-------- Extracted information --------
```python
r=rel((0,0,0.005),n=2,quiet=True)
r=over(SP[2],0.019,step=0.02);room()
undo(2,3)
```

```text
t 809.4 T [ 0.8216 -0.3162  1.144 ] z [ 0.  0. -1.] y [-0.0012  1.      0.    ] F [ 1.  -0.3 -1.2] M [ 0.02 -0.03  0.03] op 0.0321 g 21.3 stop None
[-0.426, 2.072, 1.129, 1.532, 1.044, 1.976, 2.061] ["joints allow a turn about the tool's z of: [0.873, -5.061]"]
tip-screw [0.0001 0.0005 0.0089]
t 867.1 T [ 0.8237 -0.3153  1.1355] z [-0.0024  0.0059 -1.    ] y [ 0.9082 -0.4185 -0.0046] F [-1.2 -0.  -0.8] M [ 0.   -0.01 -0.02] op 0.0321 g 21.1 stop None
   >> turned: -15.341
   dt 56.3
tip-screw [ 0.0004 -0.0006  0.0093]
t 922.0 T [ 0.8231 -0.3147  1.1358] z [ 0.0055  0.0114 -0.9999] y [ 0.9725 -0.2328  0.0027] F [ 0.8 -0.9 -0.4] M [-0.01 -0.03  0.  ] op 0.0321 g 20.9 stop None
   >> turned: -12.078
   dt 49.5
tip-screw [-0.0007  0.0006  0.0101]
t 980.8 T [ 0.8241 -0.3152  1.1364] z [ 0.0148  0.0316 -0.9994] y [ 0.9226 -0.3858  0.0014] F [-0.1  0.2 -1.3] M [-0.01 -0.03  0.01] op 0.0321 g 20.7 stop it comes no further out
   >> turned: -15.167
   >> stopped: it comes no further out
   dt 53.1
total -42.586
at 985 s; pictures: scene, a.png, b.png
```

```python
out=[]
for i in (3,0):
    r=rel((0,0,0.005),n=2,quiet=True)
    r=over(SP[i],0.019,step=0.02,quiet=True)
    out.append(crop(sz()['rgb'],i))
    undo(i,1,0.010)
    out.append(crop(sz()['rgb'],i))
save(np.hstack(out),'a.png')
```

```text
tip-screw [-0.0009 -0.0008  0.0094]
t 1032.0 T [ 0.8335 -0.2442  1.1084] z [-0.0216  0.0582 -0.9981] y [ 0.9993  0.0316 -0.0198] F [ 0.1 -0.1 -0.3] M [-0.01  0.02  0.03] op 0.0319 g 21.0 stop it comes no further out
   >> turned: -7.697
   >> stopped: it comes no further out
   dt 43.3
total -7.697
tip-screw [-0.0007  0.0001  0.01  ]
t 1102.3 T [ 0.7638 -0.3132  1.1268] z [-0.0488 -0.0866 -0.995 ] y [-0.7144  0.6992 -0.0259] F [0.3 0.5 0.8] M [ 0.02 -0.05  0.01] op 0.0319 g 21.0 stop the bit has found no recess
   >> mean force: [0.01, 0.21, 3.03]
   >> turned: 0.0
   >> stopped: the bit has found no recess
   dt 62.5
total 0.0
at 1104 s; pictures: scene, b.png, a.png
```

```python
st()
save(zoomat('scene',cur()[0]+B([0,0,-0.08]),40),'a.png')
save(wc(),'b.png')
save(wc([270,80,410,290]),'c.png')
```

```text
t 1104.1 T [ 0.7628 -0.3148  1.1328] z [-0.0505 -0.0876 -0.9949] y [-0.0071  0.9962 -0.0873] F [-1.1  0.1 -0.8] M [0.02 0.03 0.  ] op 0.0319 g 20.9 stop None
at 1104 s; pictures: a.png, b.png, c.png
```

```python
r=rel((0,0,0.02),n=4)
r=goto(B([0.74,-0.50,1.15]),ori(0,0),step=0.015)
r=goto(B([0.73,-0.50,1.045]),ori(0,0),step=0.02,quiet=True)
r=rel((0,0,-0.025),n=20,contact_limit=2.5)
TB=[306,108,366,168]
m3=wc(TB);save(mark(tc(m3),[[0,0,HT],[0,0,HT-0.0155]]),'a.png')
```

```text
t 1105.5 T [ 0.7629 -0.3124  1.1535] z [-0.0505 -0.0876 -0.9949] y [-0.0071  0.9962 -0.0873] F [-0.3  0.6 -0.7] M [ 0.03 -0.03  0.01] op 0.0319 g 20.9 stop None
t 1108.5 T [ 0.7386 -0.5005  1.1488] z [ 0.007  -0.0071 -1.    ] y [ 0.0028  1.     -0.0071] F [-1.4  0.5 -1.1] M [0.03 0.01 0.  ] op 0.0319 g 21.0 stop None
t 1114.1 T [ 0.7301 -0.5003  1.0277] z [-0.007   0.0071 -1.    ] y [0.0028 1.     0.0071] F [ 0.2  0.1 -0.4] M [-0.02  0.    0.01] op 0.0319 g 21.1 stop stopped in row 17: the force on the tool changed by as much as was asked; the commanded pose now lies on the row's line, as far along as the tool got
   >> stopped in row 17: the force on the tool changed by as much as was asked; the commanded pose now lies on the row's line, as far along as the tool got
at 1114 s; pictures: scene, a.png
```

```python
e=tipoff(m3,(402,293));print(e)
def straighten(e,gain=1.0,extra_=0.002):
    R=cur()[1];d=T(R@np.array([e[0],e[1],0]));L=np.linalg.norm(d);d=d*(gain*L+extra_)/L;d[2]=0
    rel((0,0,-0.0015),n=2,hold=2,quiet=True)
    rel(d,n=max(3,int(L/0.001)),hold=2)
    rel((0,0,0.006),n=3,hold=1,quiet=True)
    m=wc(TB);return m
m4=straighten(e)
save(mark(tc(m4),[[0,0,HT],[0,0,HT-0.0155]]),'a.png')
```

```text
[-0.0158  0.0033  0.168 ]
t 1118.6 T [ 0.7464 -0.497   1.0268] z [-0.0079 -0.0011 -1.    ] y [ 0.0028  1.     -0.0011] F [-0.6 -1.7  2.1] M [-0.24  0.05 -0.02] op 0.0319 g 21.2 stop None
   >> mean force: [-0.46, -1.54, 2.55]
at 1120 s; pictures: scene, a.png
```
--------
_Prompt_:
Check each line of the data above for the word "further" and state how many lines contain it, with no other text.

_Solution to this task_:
4